Seizures and Epilepsy

This chapter is a brief discussion of the clinical aspects of epilepsy. It does not discuss pathophysiology. The numerous classification schemes [14] also are not discussed as it is inevitable that with advancing knowledge these will continue to evolve.

The basic principles of clinical assessment and management of patients suffering from a suspected seizure or epilepsy (recurrent seizures) will be discussed. A comprehensive discussion of epilepsy can be found in numerous textbooks [57]. Treatment is documented in Appendix C but, as it will continue to evolve rapidly, any discussion in a textbook will quickly be out of date. Therefore, links to neurology- and epilepsy-related websites are included in Chapter 15, ‘Further reading, keeping up-to-date and retrieving information’. It is anticipated that these websites will provide the reader with the up-to-date information that a textbook cannot provide.

CLINICAL FEATURES CHARACTERISTIC OF EPILEPSY

The clinical manifestations of epilepsy are extremely variable and depend on the site of origin of the seizures within the central nervous system. There are, however, certain characteristics of all forms of epilepsy that are independent of any classification scheme.

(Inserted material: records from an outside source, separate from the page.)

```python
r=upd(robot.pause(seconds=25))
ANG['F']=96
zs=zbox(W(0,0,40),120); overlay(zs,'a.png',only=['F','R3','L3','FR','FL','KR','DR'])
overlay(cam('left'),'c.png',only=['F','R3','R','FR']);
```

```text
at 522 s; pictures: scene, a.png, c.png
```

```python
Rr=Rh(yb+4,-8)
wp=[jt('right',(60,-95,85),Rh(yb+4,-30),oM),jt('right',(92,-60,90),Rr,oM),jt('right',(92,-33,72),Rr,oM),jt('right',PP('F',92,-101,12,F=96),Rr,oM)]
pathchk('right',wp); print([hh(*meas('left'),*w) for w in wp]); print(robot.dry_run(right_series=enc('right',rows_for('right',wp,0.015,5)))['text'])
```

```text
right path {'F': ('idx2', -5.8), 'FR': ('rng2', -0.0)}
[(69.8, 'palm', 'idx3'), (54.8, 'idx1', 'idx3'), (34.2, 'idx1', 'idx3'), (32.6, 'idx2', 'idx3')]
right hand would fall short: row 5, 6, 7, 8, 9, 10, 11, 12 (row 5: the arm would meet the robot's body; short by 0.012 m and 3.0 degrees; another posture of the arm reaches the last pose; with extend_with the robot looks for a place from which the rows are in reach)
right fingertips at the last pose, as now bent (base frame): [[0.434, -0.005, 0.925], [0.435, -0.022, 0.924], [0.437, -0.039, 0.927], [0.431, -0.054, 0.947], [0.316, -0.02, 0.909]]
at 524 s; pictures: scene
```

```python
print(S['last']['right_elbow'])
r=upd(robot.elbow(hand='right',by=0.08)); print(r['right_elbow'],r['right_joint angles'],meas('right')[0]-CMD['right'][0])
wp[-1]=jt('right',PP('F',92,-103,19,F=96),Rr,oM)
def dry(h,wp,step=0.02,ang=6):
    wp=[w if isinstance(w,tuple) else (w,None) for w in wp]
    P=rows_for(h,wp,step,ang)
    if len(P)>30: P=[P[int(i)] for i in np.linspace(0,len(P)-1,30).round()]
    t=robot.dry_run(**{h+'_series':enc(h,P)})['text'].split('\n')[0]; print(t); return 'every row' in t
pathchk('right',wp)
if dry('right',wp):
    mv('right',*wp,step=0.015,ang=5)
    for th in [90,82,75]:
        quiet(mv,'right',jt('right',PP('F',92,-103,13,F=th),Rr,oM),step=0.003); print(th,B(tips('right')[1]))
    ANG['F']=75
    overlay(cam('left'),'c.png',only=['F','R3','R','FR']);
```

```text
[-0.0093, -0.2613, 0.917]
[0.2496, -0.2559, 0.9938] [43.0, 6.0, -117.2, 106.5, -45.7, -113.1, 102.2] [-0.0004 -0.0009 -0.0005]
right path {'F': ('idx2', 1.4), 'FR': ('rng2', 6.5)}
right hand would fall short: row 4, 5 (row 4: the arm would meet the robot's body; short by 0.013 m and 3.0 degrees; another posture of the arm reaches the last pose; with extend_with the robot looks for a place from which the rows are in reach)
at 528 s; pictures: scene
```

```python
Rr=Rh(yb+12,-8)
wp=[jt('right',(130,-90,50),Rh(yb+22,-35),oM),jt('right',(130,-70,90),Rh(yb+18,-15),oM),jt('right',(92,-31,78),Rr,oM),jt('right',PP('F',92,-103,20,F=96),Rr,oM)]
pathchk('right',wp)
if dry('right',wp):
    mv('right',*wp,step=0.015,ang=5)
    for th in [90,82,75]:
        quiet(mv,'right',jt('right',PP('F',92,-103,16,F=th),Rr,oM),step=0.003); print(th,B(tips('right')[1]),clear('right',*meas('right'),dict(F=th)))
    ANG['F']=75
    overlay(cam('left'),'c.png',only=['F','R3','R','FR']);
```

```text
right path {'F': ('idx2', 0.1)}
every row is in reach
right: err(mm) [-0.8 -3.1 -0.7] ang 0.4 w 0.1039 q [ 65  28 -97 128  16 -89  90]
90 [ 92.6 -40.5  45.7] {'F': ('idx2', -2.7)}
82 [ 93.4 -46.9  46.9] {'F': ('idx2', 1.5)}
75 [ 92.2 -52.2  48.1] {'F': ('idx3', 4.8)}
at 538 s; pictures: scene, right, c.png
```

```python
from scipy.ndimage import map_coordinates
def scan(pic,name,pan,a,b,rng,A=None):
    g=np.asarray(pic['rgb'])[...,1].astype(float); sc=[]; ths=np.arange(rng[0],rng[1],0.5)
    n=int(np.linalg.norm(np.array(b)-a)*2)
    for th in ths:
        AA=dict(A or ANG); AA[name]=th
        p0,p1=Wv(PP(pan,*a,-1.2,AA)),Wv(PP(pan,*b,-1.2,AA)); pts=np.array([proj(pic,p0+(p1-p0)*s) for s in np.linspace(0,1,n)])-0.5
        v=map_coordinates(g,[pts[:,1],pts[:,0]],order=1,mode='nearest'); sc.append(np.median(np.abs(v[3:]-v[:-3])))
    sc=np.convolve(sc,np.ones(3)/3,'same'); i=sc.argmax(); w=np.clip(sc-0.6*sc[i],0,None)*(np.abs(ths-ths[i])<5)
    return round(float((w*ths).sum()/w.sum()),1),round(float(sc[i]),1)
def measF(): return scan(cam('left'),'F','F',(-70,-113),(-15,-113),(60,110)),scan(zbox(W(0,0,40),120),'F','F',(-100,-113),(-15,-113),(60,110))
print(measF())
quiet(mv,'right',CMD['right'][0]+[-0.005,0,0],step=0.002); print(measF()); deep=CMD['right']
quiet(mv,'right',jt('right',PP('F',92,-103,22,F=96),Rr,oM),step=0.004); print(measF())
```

Epilepsy (apart from the very rare reflex epilepsies discussed below) is:

Epilepsy is an episodic disturbance of function that occurs with variable frequency from a single seizure in a lifetime to many seizures per day. Apart from reflex epilepsy (see ‘Reflex epilepsies’ below), when seizures will occur is unpredictable and can be any time of the day or night and under any circumstances. Some patients may experience a brief warning (aura), lasting seconds only, leading up to the ictus. Unless a patient has more than one type of seizure each episode is identical or almost identical (stereotyped), in terms of the clinical manifestations, to the previous one. If a patient suffers from multiple types of seizures each will be have their own stereotypical features. Seizures are brief, usually lasting less than 1–3 minutes (even tonic–clonic seizures) and rarely 5–10 minutes [8]. There are characteristic positive phenomena, i.e. abnormal movements or smell, taste, sensory, psychic or visual sensations. A loss of function, such as paralysis or sensory loss, is NOT a feature during a seizure but may follow a seizure; this is referred to as Todd’s palsy (see ‘Tonic–clonic seizures’ below).

If the period of ‘post-ictal’ confusion and drowsiness is prolonged, this may reflect hypoxia during the seizure, or the seizure may be part of a disease process that in itself would cause prolonged confusion such as hypoglycaemic coma or infections such as meningitis and encephalitis.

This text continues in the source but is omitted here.